Let’s apply this analogy to a typical LLM interaction.

  1. When you give your chatbot or agentic coding assistant some source code and a request to look for bugs, you’re providing ingredients for a recipe.
  2. Let’s say your chatbot is connected to Ollama, which is built on top of llama.cpp. llama.cpp is an engine that implements the transformer architecture. If we treat the transformer architecture as our “baking” technique, then llama.cpp is the baker that knows how to execute it.
  3. Let’s also say that you’ve configured Ollama to use the qwen3.5 model. qwen3.5 represents learned knowledge from having examined massive amounts of source code, along with discussions about that code and the bugs it contained. It also reflects patterns learned from developer conversations about what it means to “look for bugs” and how to respond to that request. In other words, qwen3.5 is a (massive) recipe - it represents how specific words and concepts are related to each other and the outputs that result from such patterns.
  4. llama.cpp, our baker, loads up the qwen3.5 recipe and, because it knows how to execute the baking process (in other words, how to apply the transformer architecture), it takes your prompt and processes those tokens through the model, producing a set of output tokens that provide useful advice on the bugs in your code and how to resolve them.

I know your code is always perfect, but let’s pretend it had a couple of common bugs, say an off-by-one logic error and a missing semicolon. Those are very common bugs - qwen3.5 probably saw millions of examples of each during training - so it recognizes those patterns. It also has seen millions of examples of how those bugs were fixed, and it has associated the bug patterns with their corresponding fix patterns. Because of this, qwen3.5 produces a stream of output tokens which gives you very good advice on the bugs in your code and how to resolve them.

Why do different models produce such different answers to the same inputs? After all, we said modern models are essentially all utilizing the transformer architecture–they’re all baking recipes. Shouldn’t the output be very similar?
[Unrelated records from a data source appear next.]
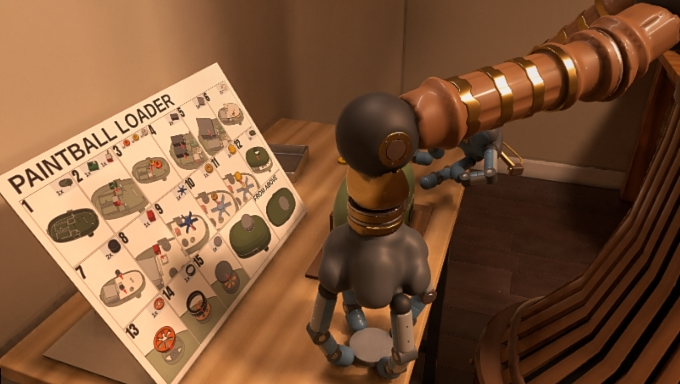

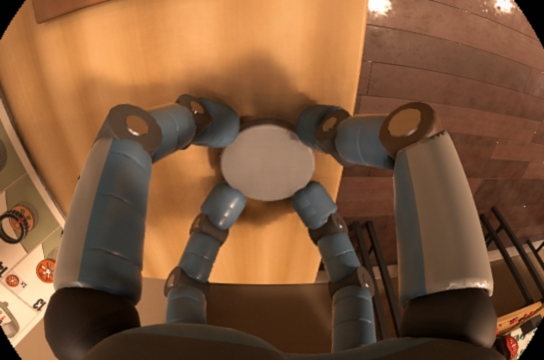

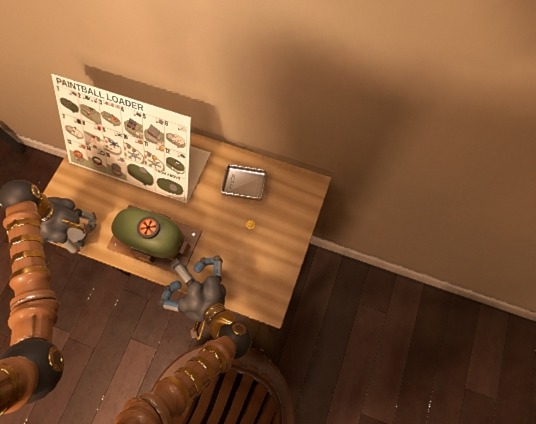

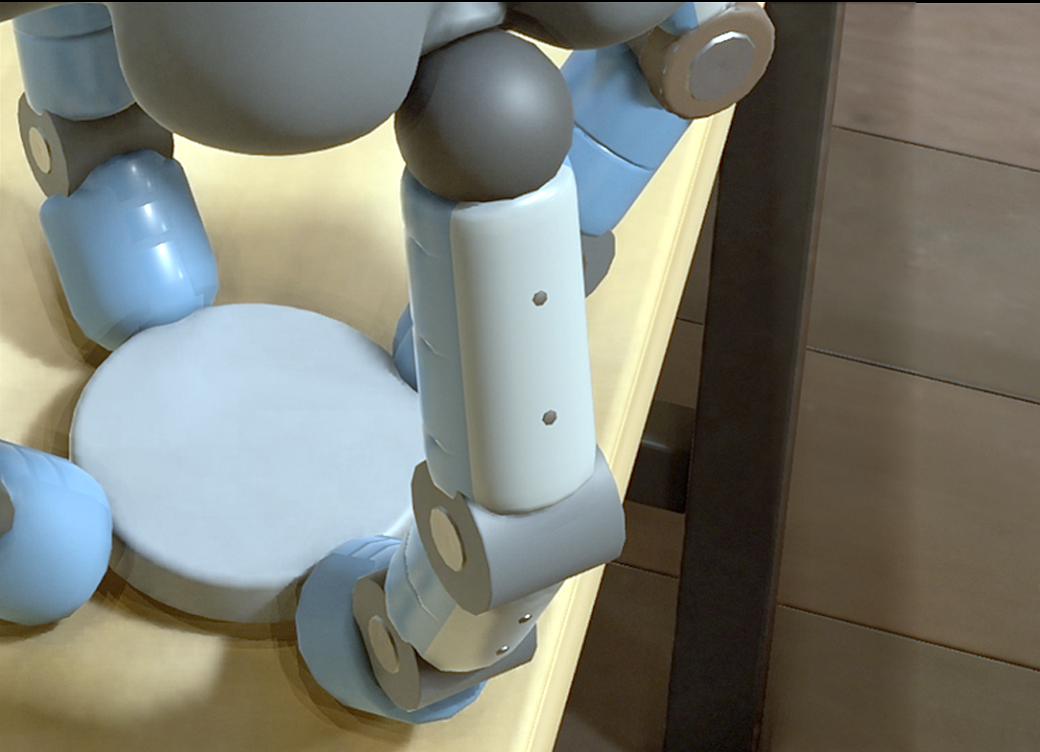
It ultimately comes down to the quality of the training data and the training process. qwen3.5 was trained on massive amounts of source code and developer conversations about bugs. Another model, say gemma4, was trained on different massive amounts of code and discussions, so it learned a somewhat different pattern than qwen3.5 did, and that’s why given the same source code and request to find bugs, the two models may not find the same bugs.

qwen3.5 is your grandma’s meatball recipe and gemma4 is the meatball recipe from the mom and pop Italian joint on the corner. They might both make good meatballs, but they’re not the same, because they didn’t learn how to make them the same way. Or maybe the corner place’s meatballs aren’t that good - in that case, the model may not have been trained that well for that task.

But of course your grandma’s meatballs are your favorite, right?

Putting It Together

Let’s sum up the key themes of this post:

  • A model is a learned function (weights) with an architecture (e.g. transformer) that defines how those weights are used.
  • Models don’t “know” things. There’s no “database of facts”. They generate patterns based on similar patterns they were trained on.
  • Outputs are probabilistic, not deterministic.
  • They run at a scale that is so large it is hard to comprehend, giving them so much pattern-matching ability that it can seem like they are thinking.
  • Models have a limited memory - they will start to forget things they previously understood as the conversation and data size grows larger.
  • If all else fails, fall back to the cooking analogy to see if that helps with comprehension!

Phew, we made it! Pat yourself on the back. You now have enough of a mental model to reason about model behavior instead of guessing, and understanding these foundational LLM concepts will make you much more effective at choosing the right model, setting realistic expectations, and understanding the output you’re getting.